Basics on the subject for the lazy:
https://www.slideshare.net/mkurnosov/6-32402313
In reality, everything is much more complicated and is discussed in the relevant literature or in good "algorithms and data structures" courses.
In short, hash function should work firstly: quickly, secondly - there is no need to invent something very complicated, because the appearance of the same values is normally resolved within the dictionary by direct brute force. The main thing is not to have too frequent collisions, that's all. In Generic, the set of functions in the file HashFunction.mqh is responsible for the hash of functions of base types. To make sure everything is simple there, let's see how it is organized:
Integer types are either returned as is, or for short integer types not elaborate bitwise conversion operations are used. For types that don't fit into 32 digits, an exclusive or followed by a left-right join is used. For strings, also not complicated hash is calculated through direct brute force. For real numbers the bit representation is taken with union and it is used as a hash.
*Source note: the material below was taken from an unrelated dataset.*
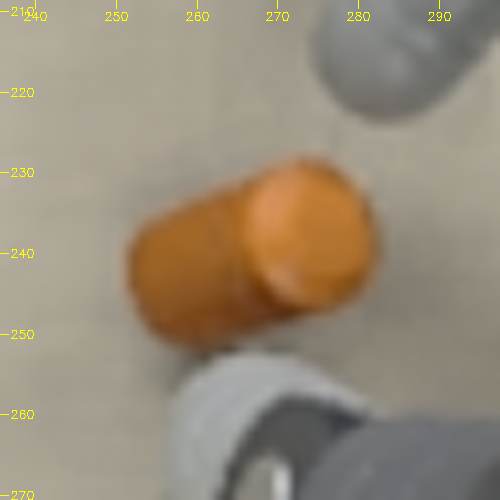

Dictionary-type algorithms are conventionally divided into two parts:
What is a CHashSet? It is a collection (an array in its essence) where each element is unique. For example, such a collection can contain numbers 2,5,1,7,10,15,1024. But no two numbers can be the same. It can also contain strings, real numbers and even user-defined complex types (more about that later). But for any type the rule is the same: there can not be another of the same type in the dictionary.
What is a CHashMap? It's a collection (also an array in its essence), where each element is a complex type key-value:
It's arranged almost the same way as CHashMap, but allows you to match two sets such that an element of set 1 matches an element of set 2. This is very handy stuff, allowing you to write very efficient query algorithms with an average execution time of O(1).
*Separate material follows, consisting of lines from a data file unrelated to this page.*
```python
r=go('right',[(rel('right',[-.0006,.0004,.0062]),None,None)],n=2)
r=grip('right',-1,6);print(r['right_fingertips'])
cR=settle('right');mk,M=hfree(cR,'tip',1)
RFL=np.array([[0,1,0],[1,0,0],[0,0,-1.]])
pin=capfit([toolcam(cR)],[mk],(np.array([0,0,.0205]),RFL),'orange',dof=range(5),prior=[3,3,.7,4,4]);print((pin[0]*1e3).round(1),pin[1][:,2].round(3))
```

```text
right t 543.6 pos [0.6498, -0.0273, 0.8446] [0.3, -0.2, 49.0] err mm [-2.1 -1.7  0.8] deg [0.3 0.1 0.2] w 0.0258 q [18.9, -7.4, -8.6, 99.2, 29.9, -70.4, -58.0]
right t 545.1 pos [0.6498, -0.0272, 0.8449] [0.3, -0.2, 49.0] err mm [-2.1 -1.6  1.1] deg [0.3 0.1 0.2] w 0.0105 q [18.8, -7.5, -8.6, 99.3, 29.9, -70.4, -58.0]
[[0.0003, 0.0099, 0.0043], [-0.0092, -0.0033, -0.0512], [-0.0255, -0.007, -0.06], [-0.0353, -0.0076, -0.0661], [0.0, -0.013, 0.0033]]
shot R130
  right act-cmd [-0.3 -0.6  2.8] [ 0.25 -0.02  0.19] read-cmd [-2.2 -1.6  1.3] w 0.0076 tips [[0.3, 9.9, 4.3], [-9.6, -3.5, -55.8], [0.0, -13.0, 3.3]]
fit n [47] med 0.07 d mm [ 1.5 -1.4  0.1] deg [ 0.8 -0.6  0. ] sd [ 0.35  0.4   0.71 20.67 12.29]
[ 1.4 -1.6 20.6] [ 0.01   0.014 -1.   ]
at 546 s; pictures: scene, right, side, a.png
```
Later on, we'll use examples to break down the construction of some kind of correspondence.
Interestingly, any key-value dictionary naturally establishes such a non-trivial relation asone to many. For example, we have a bunch of historical orders, and a bunch of trades that were executed based on them. Each trade corresponds to only one order, but one order can correspond to multiple trades. The dictionary of such a relation can store as a key the number of a deal, and as a value, the number of the order that served to open it.